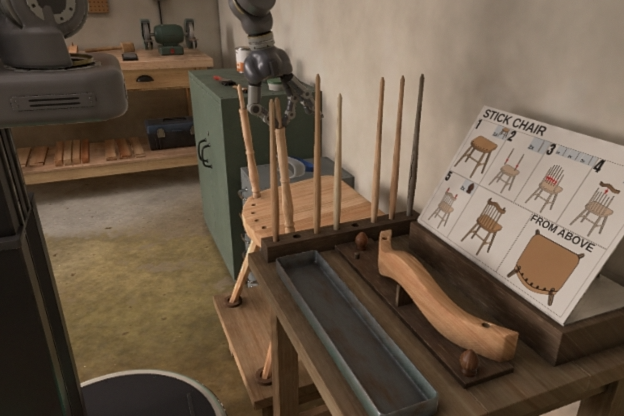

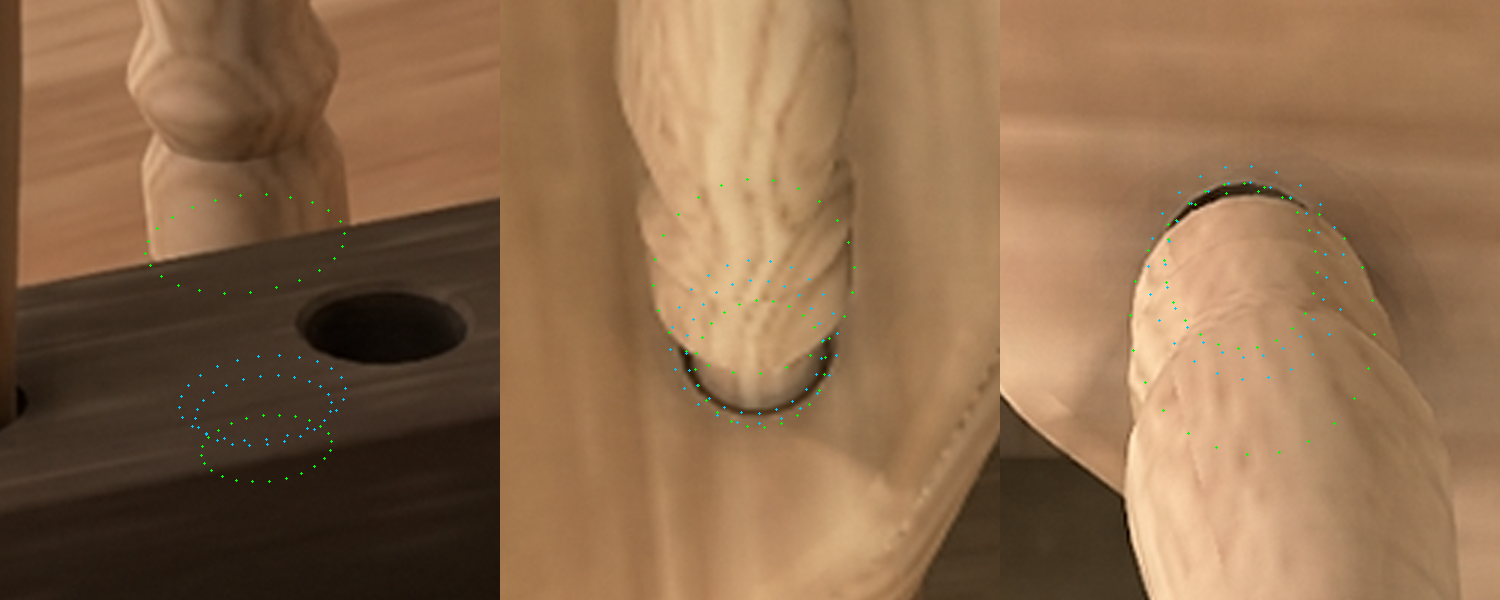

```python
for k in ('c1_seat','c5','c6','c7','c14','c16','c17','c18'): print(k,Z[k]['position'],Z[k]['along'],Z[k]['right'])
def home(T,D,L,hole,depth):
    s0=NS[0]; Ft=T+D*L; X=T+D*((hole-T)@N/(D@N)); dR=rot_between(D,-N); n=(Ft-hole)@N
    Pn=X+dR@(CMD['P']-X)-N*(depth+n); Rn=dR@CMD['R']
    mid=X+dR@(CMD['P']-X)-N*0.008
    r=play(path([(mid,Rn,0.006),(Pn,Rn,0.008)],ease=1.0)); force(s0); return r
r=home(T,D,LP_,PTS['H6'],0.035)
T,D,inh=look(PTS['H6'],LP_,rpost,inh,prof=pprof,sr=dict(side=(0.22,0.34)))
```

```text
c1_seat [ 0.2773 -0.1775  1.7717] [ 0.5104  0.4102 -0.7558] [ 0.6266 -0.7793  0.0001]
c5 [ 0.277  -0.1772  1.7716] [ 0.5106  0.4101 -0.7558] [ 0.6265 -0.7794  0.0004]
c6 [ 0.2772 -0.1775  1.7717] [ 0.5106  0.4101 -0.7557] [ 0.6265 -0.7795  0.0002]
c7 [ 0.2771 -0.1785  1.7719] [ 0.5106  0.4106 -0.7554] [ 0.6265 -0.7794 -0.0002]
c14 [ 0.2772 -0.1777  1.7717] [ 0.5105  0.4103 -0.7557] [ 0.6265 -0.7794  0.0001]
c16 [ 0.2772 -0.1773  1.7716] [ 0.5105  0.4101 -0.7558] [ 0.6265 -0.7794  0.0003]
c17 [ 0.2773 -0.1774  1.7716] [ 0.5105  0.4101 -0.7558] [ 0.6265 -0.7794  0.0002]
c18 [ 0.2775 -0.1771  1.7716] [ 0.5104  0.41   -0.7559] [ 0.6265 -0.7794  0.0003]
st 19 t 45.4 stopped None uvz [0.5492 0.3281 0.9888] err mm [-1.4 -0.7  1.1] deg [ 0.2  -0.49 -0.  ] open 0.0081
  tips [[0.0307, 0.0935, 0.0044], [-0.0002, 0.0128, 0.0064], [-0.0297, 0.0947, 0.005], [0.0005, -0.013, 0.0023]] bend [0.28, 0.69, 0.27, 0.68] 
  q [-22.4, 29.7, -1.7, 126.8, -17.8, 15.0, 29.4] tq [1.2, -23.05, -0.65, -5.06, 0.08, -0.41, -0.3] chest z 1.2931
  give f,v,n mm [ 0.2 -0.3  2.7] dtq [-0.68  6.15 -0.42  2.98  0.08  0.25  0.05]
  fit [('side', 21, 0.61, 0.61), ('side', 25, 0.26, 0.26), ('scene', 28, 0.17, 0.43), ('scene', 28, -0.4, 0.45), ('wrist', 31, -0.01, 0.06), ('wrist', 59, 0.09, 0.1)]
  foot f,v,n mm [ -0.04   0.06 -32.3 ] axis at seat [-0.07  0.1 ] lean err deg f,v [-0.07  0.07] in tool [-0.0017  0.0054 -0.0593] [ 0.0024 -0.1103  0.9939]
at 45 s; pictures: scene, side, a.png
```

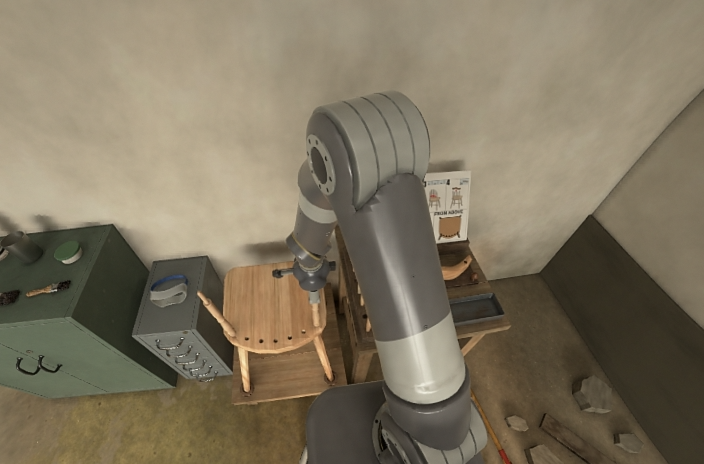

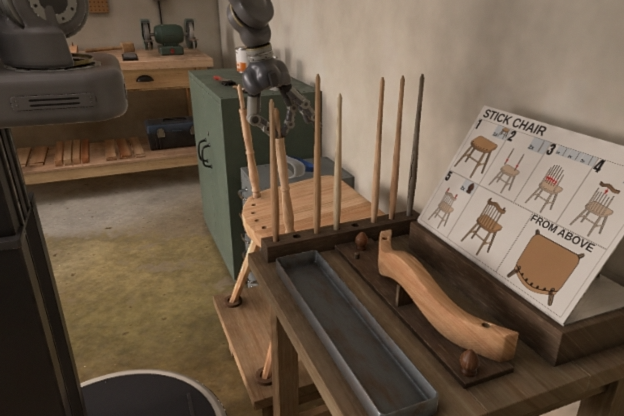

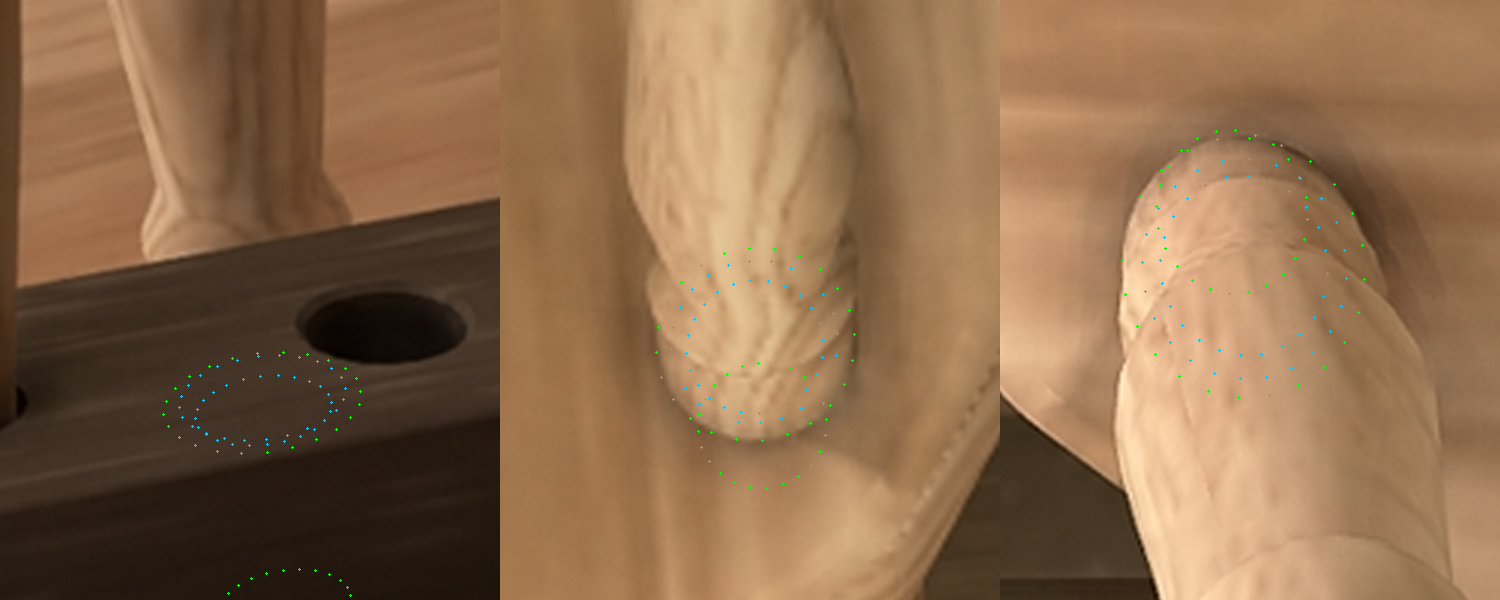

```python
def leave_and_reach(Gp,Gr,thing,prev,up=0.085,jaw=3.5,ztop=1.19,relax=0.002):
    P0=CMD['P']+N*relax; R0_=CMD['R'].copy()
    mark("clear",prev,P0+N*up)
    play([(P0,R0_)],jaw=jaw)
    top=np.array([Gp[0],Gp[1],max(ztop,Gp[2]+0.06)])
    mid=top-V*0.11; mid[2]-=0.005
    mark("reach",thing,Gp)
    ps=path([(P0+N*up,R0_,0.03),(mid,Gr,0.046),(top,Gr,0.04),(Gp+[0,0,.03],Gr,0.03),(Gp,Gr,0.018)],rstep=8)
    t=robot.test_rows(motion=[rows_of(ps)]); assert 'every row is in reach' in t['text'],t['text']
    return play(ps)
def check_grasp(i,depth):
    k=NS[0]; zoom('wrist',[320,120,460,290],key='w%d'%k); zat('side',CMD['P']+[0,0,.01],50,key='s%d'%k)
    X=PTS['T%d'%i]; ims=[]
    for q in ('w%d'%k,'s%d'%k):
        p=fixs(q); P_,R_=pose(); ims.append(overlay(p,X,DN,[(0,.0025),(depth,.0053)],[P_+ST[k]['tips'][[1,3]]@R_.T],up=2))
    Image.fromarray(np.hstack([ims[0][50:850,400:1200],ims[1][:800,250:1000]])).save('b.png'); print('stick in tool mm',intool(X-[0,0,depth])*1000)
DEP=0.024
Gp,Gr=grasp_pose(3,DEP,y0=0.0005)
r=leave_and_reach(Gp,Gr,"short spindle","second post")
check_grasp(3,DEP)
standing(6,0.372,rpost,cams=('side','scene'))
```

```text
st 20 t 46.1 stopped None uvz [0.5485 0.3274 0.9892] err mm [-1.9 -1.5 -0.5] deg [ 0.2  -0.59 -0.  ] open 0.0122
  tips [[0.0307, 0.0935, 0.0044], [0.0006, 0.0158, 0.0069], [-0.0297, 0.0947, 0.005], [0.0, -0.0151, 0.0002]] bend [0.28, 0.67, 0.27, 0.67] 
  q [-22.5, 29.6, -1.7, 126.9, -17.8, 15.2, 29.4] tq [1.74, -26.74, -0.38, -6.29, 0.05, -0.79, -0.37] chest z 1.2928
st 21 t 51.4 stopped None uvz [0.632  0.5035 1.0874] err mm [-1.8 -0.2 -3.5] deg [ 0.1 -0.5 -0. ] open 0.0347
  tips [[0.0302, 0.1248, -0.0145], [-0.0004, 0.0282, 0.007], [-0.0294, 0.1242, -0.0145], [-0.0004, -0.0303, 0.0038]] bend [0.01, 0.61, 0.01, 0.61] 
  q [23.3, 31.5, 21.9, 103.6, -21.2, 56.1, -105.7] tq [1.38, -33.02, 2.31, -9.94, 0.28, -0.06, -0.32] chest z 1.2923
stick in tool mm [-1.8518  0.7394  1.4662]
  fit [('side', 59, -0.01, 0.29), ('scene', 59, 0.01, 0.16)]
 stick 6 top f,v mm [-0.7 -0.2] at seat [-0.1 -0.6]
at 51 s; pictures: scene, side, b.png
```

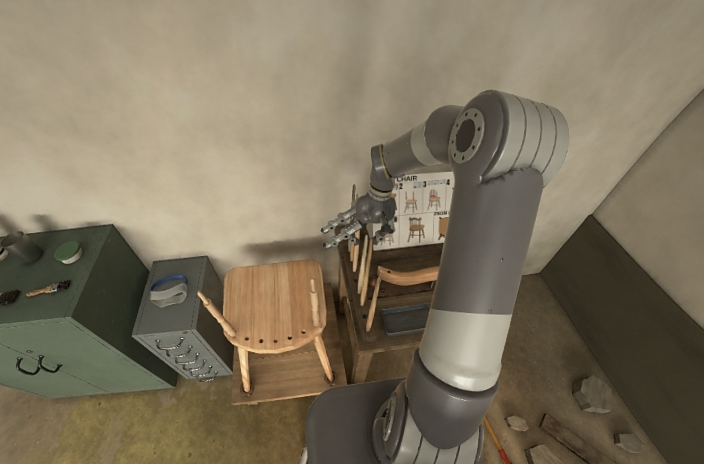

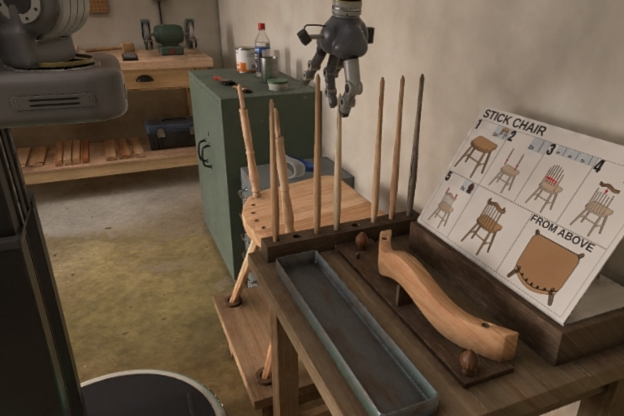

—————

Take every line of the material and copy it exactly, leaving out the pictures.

```python
for k in ('c1_seat','c5','c6','c7','c14','c16','c17','c18'): print(k,Z[k]['position'],Z[k]['along'],Z[k]['right'])
def home(T,D,L,hole,depth):
    s0=NS[0]; Ft=T+D*L; X=T+D*((hole-T)@N/(D@N)); dR=rot_between(D,-N); n=(Ft-hole)@N
    Pn=X+dR@(CMD['P']-X)-N*(depth+n); Rn=dR@CMD['R']
    mid=X+dR@(CMD['P']-X)-N*0.008
    r=play(path([(mid,Rn,0.006),(Pn,Rn,0.008)],ease=1.0)); force(s0); return r
r=home(T,D,LP_,PTS['H6'],0.035)
T,D,inh=look(PTS['H6'],LP_,rpost,inh,prof=pprof,sr=dict(side=(0.22,0.34)))
```

```text
c1_seat [ 0.2773 -0.1775  1.7717] [ 0.5104  0.4102 -0.7558] [ 0.6266 -0.7793  0.0001]
c5 [ 0.277  -0.1772  1.7716] [ 0.5106  0.4101 -0.7558] [ 0.6265 -0.7794  0.0004]
c6 [ 0.2772 -0.1775  1.7717] [ 0.5106  0.4101 -0.7557] [ 0.6265 -0.7795  0.0002]
c7 [ 0.2771 -0.1785  1.7719] [ 0.5106  0.4106 -0.7554] [ 0.6265 -0.7794 -0.0002]
c14 [ 0.2772 -0.1777  1.7717] [ 0.5105  0.4103 -0.7557] [ 0.6265 -0.7794  0.0001]
c16 [ 0.2772 -0.1773  1.7716] [ 0.5105  0.4101 -0.7558] [ 0.6265 -0.7794  0.0003]
c17 [ 0.2773 -0.1774  1.7716] [ 0.5105  0.4101 -0.7558] [ 0.6265 -0.7794  0.0002]
c18 [ 0.2775 -0.1771  1.7716] [ 0.5104  0.41   -0.7559] [ 0.6265 -0.7794  0.0003]
st 19 t 45.4 stopped None uvz [0.5492 0.3281 0.9888] err mm [-1.4 -0.7  1.1] deg [ 0.2  -0.49 -0.  ] open 0.0081
  tips [[0.0307, 0.0935, 0.0044], [-0.0002, 0.0128, 0.0064], [-0.0297, 0.0947, 0.005], [0.0005, -0.013, 0.0023]] bend [0.28, 0.69, 0.27, 0.68] 
  q [-22.4, 29.7, -1.7, 126.8, -17.8, 15.0, 29.4] tq [1.2, -23.05, -0.65, -5.06, 0.08, -0.41, -0.3] chest z 1.2931
  give f,v,n mm [ 0.2 -0.3  2.7] dtq [-0.68  6.15 -0.42  2.98  0.08  0.25  0.05]
  fit [('side', 21, 0.61, 0.61), ('side', 25, 0.26, 0.26), ('scene', 28, 0.17, 0.43), ('scene', 28, -0.4, 0.45), ('wrist', 31, -0.01, 0.06), ('wrist', 59, 0.09, 0.1)]
  foot f,v,n mm [ -0.04   0.06 -32.3 ] axis at seat [-0.07  0.1 ] lean err deg f,v [-0.07  0.07] in tool [-0.0017  0.0054 -0.0593] [ 0.0024 -0.1103  0.9939]
at 45 s; pictures: scene, side, a.png
```




```python
def leave_and_reach(Gp,Gr,thing,prev,up=0.085,jaw=3.5,ztop=1.19,relax=0.002):
    P0=CMD['P']+N*relax; R0_=CMD['R'].copy()
    mark("clear",prev,P0+N*up)
    play([(P0,R0_)],jaw=jaw)
    top=np.array([Gp[0],Gp[1],max(ztop,Gp[2]+0.06)])
    mid=top-V*0.11; mid[2]-=0.005
    mark("reach",thing,Gp)
    ps=path([(P0+N*up,R0_,0.03),(mid,Gr,0.046),(top,Gr,0.04),(Gp+[0,0,.03],Gr,0.03),(Gp,Gr,0.018)],rstep=8)
    t=robot.test_rows(motion=[rows_of(ps)]); assert 'every row is in reach' in t['text'],t['text']
    return play(ps)
def check_grasp(i,depth):
    k=NS[0]; zoom('wrist',[320,120,460,290],key='w%d'%k); zat('side',CMD['P']+[0,0,.01],50,key='s%d'%k)
    X=PTS['T%d'%i]; ims=[]
    for q in ('w%d'%k,'s%d'%k):
        p=fixs(q); P_,R_=pose(); ims.append(overlay(p,X,DN,[(0,.0025),(depth,.0053)],[P_+ST[k]['tips'][[1,3]]@R_.T],up=2))
    Image.fromarray(np.hstack([ims[0][50:850,400:1200],ims[1][:800,250:1000]])).save('b.png'); print('stick in tool mm',intool(X-[0,0,depth])*1000)
DEP=0.024
Gp,Gr=grasp_pose(3,DEP,y0=0.0005)
r=leave_and_reach(Gp,Gr,"short spindle","second post")
check_grasp(3,DEP)
standing(6,0.372,rpost,cams=('side','scene'))
```

```text
st 20 t 46.1 stopped None uvz [0.5485 0.3274 0.9892] err mm [-1.9 -1.5 -0.5] deg [ 0.2  -0.59 -0.  ] open 0.0122
  tips [[0.0307, 0.0935, 0.0044], [0.0006, 0.0158, 0.0069], [-0.0297, 0.0947, 0.005], [0.0, -0.0151, 0.0002]] bend [0.28, 0.67, 0.27, 0.67] 
  q [-22.5, 29.6, -1.7, 126.9, -17.8, 15.2, 29.4] tq [1.74, -26.74, -0.38, -6.29, 0.05, -0.79, -0.37] chest z 1.2928
st 21 t 51.4 stopped None uvz [0.632  0.5035 1.0874] err mm [-1.8 -0.2 -3.5] deg [ 0.1 -0.5 -0. ] open 0.0347
  tips [[0.0302, 0.1248, -0.0145], [-0.0004, 0.0282, 0.007], [-0.0294, 0.1242, -0.0145], [-0.0004, -0.0303, 0.0038]] bend [0.01, 0.61, 0.01, 0.61] 
  q [23.3, 31.5, 21.9, 103.6, -21.2, 56.1, -105.7] tq [1.38, -33.02, 2.31, -9.94, 0.28, -0.06, -0.32] chest z 1.2923
stick in tool mm [-1.8518  0.7394  1.4662]
  fit [('side', 59, -0.01, 0.29), ('scene', 59, 0.01, 0.16)]
 stick 6 top f,v mm [-0.7 -0.2] at seat [-0.1 -0.6]
at 51 s; pictures: scene, side, b.png
```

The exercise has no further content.